Alex Howells alex.howells at 0wn3d.us
Fri May 23 00:59:45 BST 2008


Hi Rob

> If I were to copy a directory in my /var/www folder to a new folder on
> the /home directory and then create a symbolic link from the /var/www
> folder to the new destination, can anyone see any issues with this?
> (awaits floodgates opening!)
>
> Basically my idea would be to do something along the lines of :-
>
> mkdir /home/www
> cp -pr /var/www/website /home/www/website
> ln -s /home/www/website /var/www/website
> mv /var/www/website /var/www/old_website (just in case it all goes
> wrong! I would delete this later)
>
> This approach "appears" to have worked with a silly test site and an old
> moodle site that I set up a while ago and all seems well. I just need
> convincing that Apache or MySQL isn't going to throw an obscure wobbler
> at these symbolic links. I have been very brave and moved all my current
> MySQL databases onto this drive and that has worked.

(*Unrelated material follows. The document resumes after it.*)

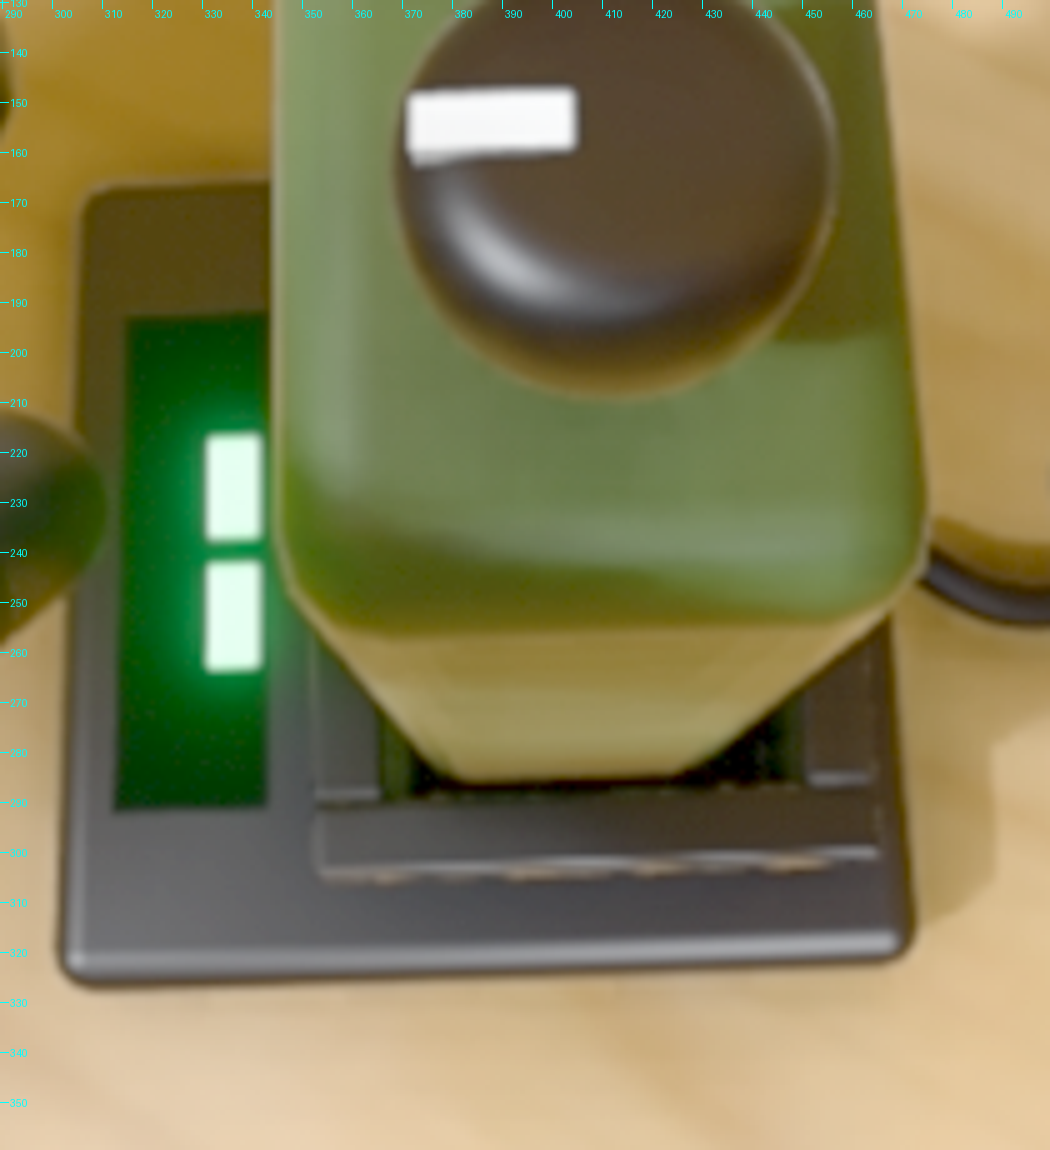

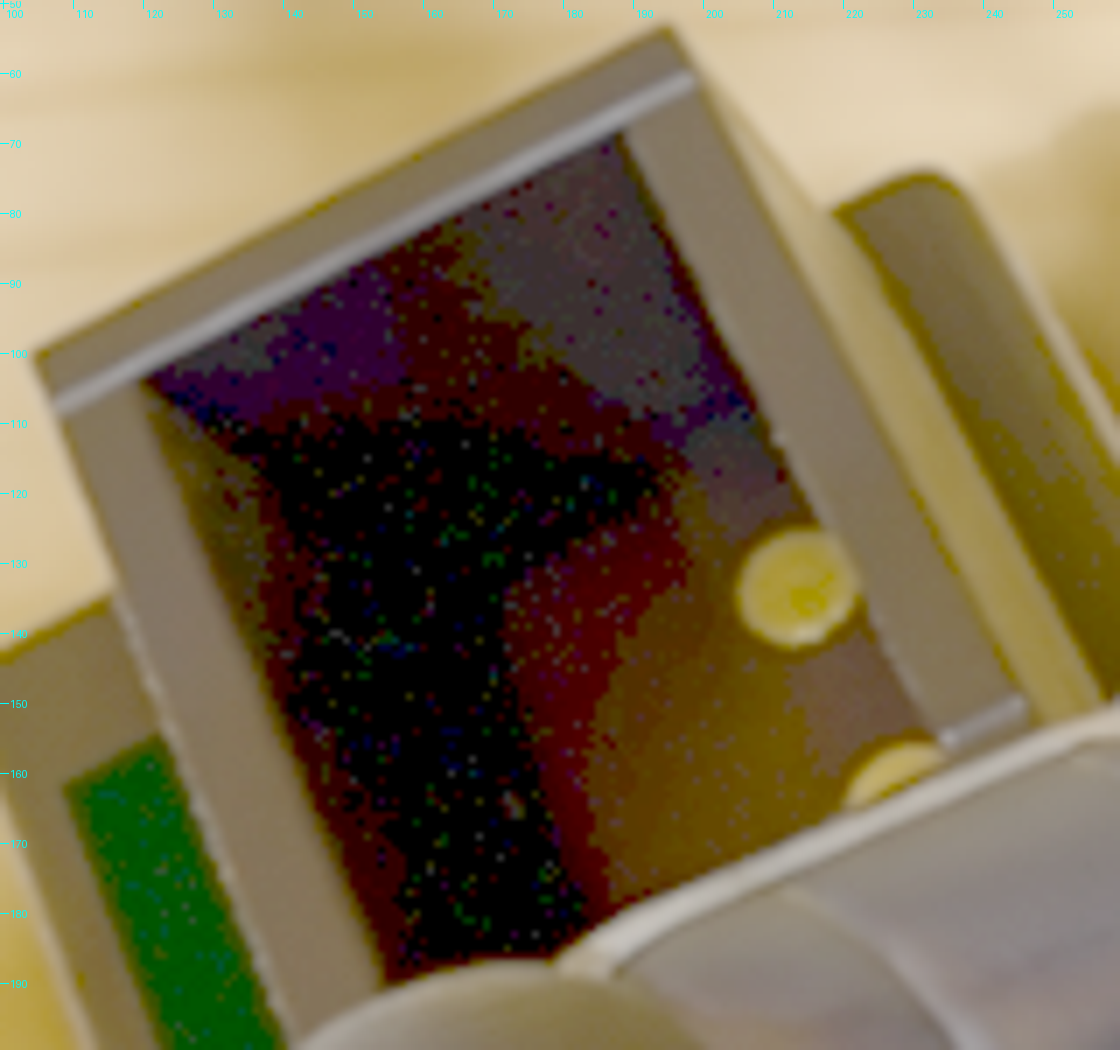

Um, I'd be tempted to not use symlinks at all actually -- keep your
relatively small /var partition to handle logs only and reconfigure
Apache and MySQL to use /home directly, for example:

    /home/auser
    /home/services/wwwroot
    /home/services/mysqlroot
    /home/theuser

For the Apache side of things you just need to change DocumentRoot and
update any <Directory> stanzas, and for the MySQL reconfiguration all
that is required is to adjust DATADIR unless I'm forgetting something
;)

Doing it via symlinks brings the possibility that extensions to PHP
such as suPHP, Suhosin and/or suExec might complain as they don't
handle symlinks particularly well ISTR... I've also seen cases where
symlinks get clobbered during a Apache/MySQL upgrade as Debian
GNU/Linux tends to assume /var/www and /var/lib/mysql are 'real'
directories. YMMV.

In short, do it properly and create a sensible directory structure
under /home then point your daemons at it.